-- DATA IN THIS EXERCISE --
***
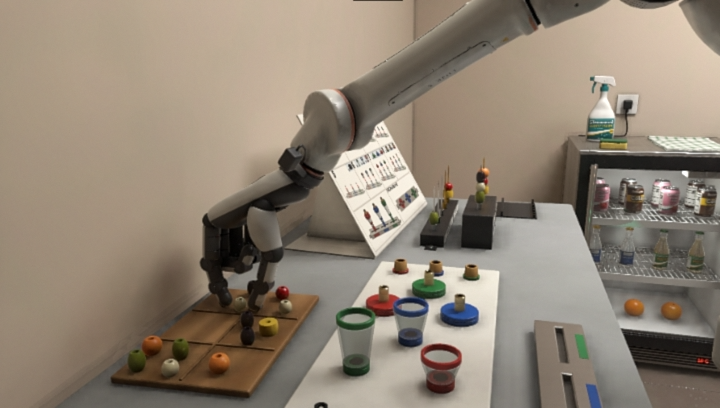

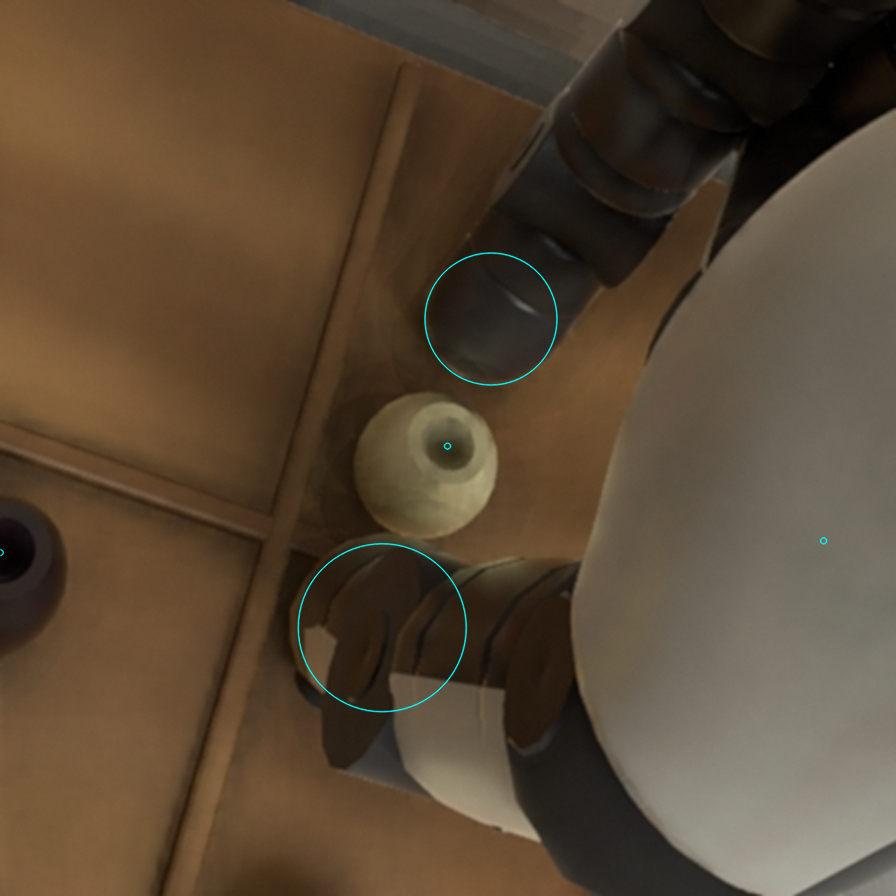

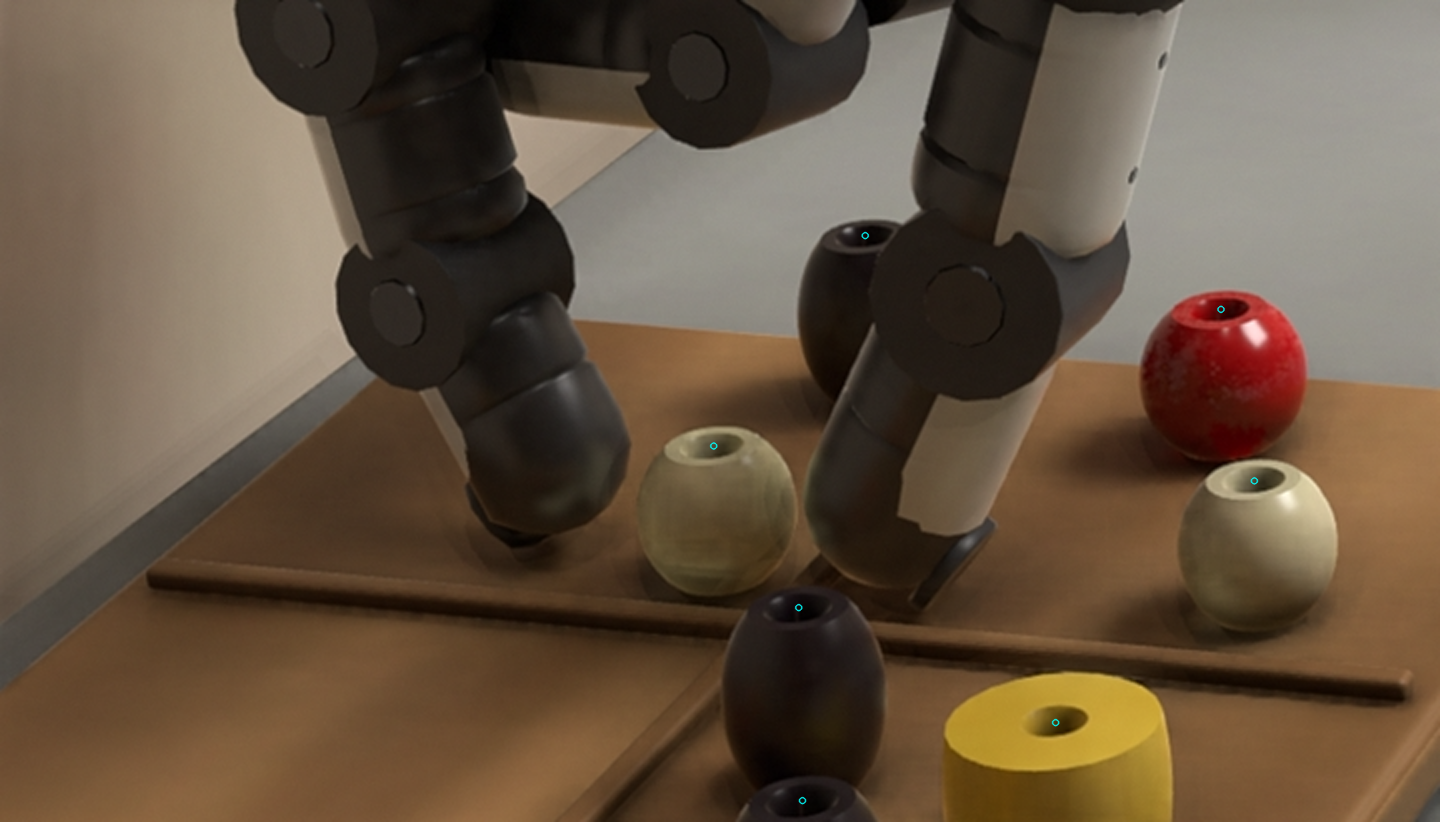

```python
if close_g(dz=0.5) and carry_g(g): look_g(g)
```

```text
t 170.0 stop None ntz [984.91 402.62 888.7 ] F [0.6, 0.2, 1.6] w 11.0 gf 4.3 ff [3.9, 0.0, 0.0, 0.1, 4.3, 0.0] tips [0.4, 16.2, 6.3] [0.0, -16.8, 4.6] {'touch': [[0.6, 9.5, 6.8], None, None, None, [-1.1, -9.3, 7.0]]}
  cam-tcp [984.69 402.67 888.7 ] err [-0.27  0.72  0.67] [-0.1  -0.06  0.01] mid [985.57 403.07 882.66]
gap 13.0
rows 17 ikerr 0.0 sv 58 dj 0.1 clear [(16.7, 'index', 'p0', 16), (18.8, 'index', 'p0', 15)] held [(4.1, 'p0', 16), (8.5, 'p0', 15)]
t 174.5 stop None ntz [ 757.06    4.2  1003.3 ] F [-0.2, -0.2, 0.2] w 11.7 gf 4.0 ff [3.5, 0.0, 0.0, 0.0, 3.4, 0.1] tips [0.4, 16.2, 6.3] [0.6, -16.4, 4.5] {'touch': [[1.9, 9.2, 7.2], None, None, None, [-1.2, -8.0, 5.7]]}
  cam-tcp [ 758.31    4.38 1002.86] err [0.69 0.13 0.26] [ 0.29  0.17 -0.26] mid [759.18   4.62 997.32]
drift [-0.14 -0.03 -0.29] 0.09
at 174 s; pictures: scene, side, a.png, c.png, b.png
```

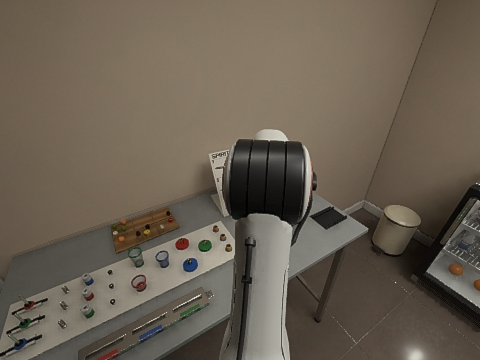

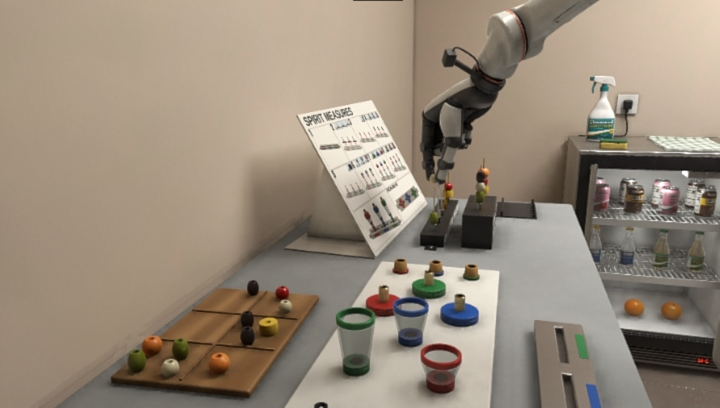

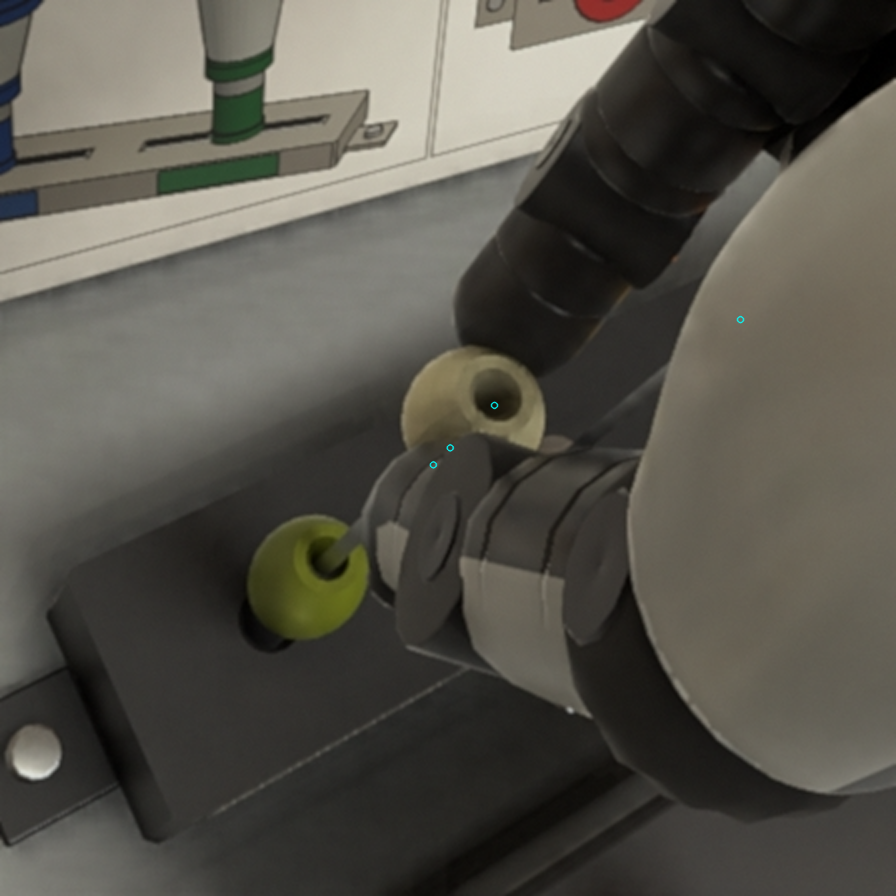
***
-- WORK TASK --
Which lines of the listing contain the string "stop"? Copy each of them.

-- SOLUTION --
t 170.0 stop None ntz [984.91 402.62 888.7 ] F [0.6, 0.2, 1.6] w 11.0 gf 4.3 ff [3.9, 0.0, 0.0, 0.1, 4.3, 0.0] tips [0.4, 16.2, 6.3] [0.0, -16.8, 4.6] {'touch': [[0.6, 9.5, 6.8], None, None, None, [-1.1, -9.3, 7.0]]}
t 174.5 stop None ntz [ 757.06    4.2  1003.3 ] F [-0.2, -0.2, 0.2] w 11.7 gf 4.0 ff [3.5, 0.0, 0.0, 0.0, 3.4, 0.1] tips [0.4, 16.2, 6.3] [0.6, -16.4, 4.5] {'touch': [[1.9, 9.2, 7.2], None, None, None, [-1.2, -8.0, 5.7]]}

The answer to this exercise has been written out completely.